The passengers of that plane were lucky that they don’t live in Texas because if the Texas State Board of Education had been in charge, instead of getting Old Jake to talk the plane down, they would have pulled a minister in to pray with the passengers of the plane after a banker made sure they understood the benefits of the free enterprise system.

Far fetched? Not to anyone who has been following the escapades of the Texas State Board of Education in adopting the standards for Social Studies textbooks in the State of Texas, a process that will have ripple effects throughout the rest of the United States because of the clout Texas wields over all the textbook publishers because of its size.

In a process that was so acrimonious that one member walked out of the meeting in protest, the right wing faction of the BOE succeeded in passing such measures as requiring students to describe how “describe how McCarthyism, the House Un-American Activities Committee (HUAC), the arms race and the space race increased Cold War tensions and how the later release of the Venona Papers confirmed suspicions of communist infiltration in U.S. government.” (I suppose twenty years from now a similarly situated panel will be directing students to learn how the search for WMD in Iraq provided justification for the Iraq War.)

Plenty of other columnists have lambasted the individual measures of the proposals– and there is plenty of fodder to lambast– but I have to ask, why are we letting a group of politicians make decisions concerning what will be taught in public schools to begin with? If your car is broken down are you going to call up your local school board member and ask him how to fix it or are you going to take it to a mechanic? If you need to have a tooth pulled are you going to go wait for a member of the Board of Education to have a chance to yank it for you or are you going to go to a dentist? Oh- wait a minute! One of the members of the Texas  BOE IS a dentist, so lucky you can actually get someone there who is qualified to pull your tooth!
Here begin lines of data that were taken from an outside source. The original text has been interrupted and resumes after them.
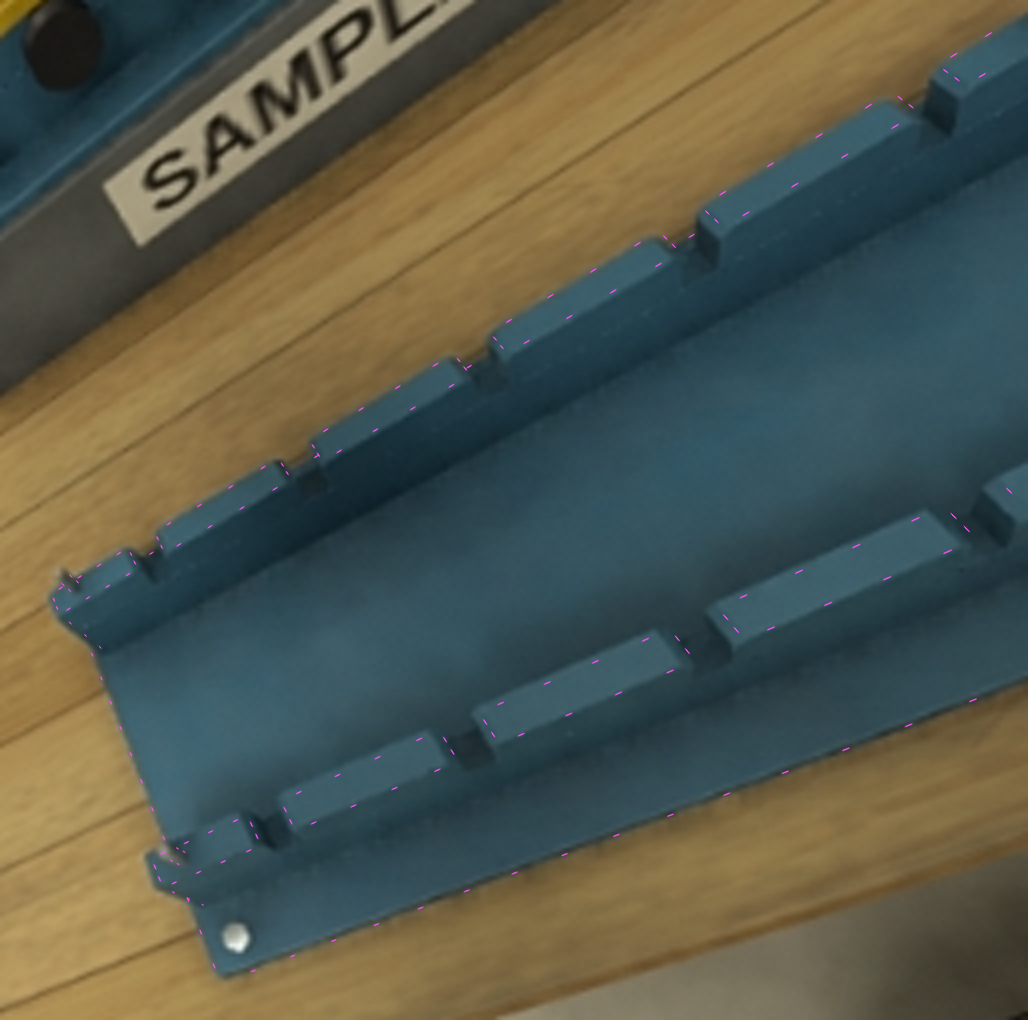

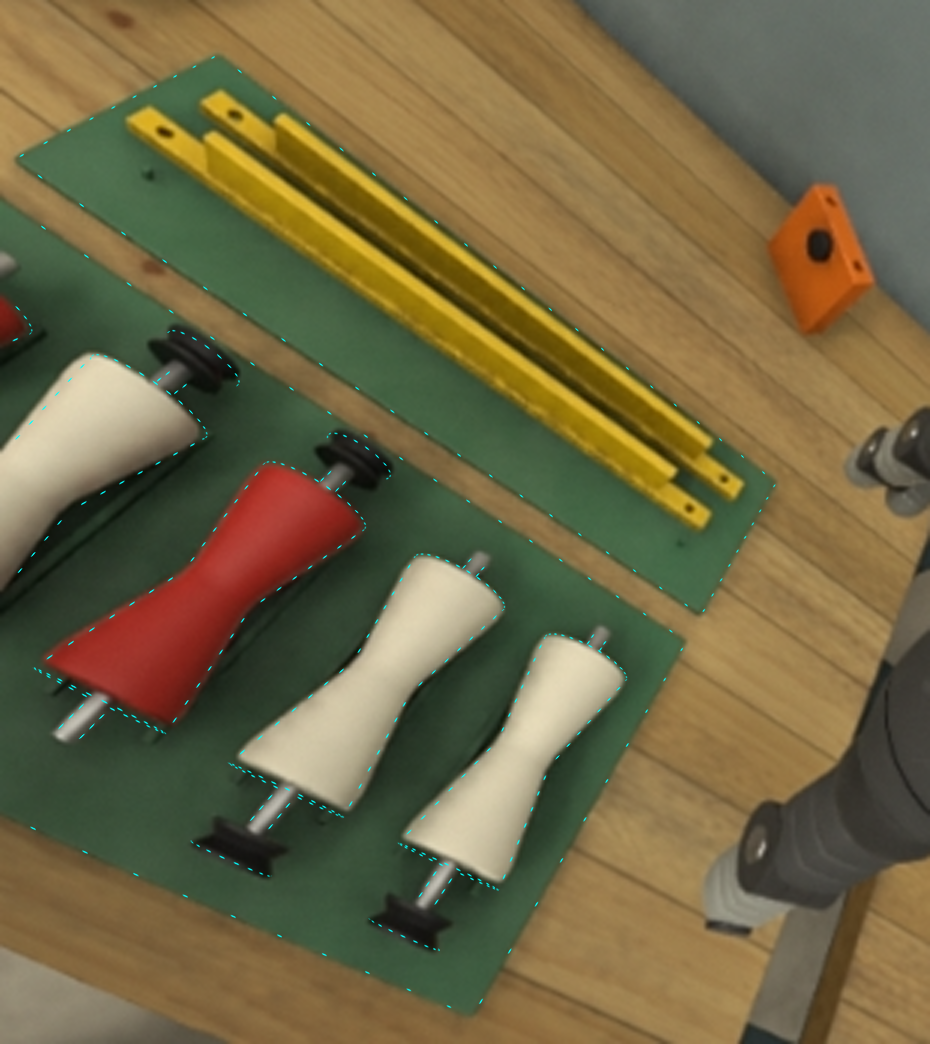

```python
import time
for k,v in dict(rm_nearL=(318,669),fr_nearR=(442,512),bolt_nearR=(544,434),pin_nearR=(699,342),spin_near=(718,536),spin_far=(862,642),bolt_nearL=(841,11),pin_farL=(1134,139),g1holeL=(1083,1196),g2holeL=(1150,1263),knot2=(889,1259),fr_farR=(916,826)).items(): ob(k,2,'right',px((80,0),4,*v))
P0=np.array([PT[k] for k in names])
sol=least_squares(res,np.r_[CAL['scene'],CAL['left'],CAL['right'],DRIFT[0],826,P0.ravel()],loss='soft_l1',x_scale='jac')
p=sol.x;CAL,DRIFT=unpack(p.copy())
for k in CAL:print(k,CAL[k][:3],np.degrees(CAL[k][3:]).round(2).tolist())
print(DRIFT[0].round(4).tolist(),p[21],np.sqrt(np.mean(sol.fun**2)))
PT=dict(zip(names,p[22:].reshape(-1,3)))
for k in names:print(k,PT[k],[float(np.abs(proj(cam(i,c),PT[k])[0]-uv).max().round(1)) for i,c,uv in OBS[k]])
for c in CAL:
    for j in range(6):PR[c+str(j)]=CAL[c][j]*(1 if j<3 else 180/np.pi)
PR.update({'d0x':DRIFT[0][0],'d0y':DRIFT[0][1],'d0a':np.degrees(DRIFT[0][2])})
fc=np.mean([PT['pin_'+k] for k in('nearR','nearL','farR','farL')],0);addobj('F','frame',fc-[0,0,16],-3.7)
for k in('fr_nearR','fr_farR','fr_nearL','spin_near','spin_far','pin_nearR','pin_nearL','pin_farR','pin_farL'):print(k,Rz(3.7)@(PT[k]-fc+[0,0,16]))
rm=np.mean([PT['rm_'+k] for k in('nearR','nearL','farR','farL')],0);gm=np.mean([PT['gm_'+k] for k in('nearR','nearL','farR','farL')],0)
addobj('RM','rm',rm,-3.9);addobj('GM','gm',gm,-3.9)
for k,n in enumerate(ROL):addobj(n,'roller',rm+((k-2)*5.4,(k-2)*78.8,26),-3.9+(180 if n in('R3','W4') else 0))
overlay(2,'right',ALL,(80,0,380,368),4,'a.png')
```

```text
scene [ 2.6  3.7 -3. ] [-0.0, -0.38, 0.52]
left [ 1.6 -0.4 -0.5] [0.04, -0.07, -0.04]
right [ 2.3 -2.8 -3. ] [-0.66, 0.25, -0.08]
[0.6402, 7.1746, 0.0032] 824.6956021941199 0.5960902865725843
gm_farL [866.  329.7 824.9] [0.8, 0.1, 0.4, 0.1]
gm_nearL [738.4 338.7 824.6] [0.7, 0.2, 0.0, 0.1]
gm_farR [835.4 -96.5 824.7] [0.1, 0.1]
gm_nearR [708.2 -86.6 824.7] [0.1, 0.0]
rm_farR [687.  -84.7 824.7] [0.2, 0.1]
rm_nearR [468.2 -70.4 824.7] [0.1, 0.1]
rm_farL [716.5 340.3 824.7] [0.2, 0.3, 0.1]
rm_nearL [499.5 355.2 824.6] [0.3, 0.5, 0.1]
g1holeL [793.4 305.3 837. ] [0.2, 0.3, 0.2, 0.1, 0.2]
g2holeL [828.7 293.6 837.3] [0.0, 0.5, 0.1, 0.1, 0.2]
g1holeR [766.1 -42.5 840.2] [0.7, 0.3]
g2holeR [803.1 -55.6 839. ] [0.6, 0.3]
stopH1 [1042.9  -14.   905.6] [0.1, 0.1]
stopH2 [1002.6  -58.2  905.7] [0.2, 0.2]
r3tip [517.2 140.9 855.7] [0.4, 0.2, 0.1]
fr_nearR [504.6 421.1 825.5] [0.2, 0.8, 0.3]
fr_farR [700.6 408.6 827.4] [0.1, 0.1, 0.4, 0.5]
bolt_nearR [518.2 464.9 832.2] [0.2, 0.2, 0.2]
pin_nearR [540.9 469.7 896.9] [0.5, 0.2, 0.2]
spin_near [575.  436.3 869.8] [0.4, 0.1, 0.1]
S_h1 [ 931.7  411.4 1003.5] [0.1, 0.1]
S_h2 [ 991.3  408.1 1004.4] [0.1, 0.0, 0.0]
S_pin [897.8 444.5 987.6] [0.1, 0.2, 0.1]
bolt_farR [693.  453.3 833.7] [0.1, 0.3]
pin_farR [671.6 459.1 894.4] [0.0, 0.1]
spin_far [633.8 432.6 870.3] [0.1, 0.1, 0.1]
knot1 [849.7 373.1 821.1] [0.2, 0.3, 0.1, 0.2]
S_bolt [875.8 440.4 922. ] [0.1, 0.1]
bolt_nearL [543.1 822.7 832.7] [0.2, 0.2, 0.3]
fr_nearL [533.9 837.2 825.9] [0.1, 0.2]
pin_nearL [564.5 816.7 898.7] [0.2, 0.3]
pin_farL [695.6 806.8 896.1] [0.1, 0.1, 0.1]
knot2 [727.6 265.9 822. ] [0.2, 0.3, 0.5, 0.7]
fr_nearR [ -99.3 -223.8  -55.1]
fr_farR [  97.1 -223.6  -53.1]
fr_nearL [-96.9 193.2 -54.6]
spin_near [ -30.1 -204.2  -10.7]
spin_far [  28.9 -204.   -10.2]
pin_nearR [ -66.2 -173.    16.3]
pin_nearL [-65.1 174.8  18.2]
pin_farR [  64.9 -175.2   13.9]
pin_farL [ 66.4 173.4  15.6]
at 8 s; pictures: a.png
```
But my point is, why aren’t experts in the subject area making determinations about what should be taught? Among the members of the Texas State BOE we have 4 teachers, 1 school administrator, 1 substitute teacher/instructor/test monitor, 2 attorneys, 2 realtors, 1 investment banker, 1 businessman, 1 dentist and a couple of professional volunteers. Very few of these members would be qualified to be hired as a teacher in a Social Studies classroom, yet they are making decisions about what will be taught in those classrooms?

We cannot hold teachers accountable for poor outcomes if the standards are stupid to begin with. If we want to improve education in the United States, we need to look at the top and evaluate the processes whereby curriculum decisions are made– and I do not believe that allowing a group of people who have little to no specialized education or expertise in the field of
Social Studies is the best way to determine what should be taught in such classes.

Comments»

1. Mrs. Murphy - March 17, 2010

I heard on the news yesterday that the U.S. is falling behind other nations in education. This is an example of why that is happening. Fifty years from now, the U.S. may be one of the third world countries to which formerly third world countries send support.

2. Allison - March 21, 2010

One of the most depressing things about this to me is that there is no local outcry. In general, people seem to think that “liberals” have been pulling the curriculum to the left for years and this is just a much-needed correction. When, I ask, has Texas ever had a liberal majority? But facts and reason have no place here. I think that religious fundamentalism is very dangerous here- it teaches people to turn off their reasoning skills and accept illogical things blindly. Till here we are now, where the very act of questioning is itself a sin.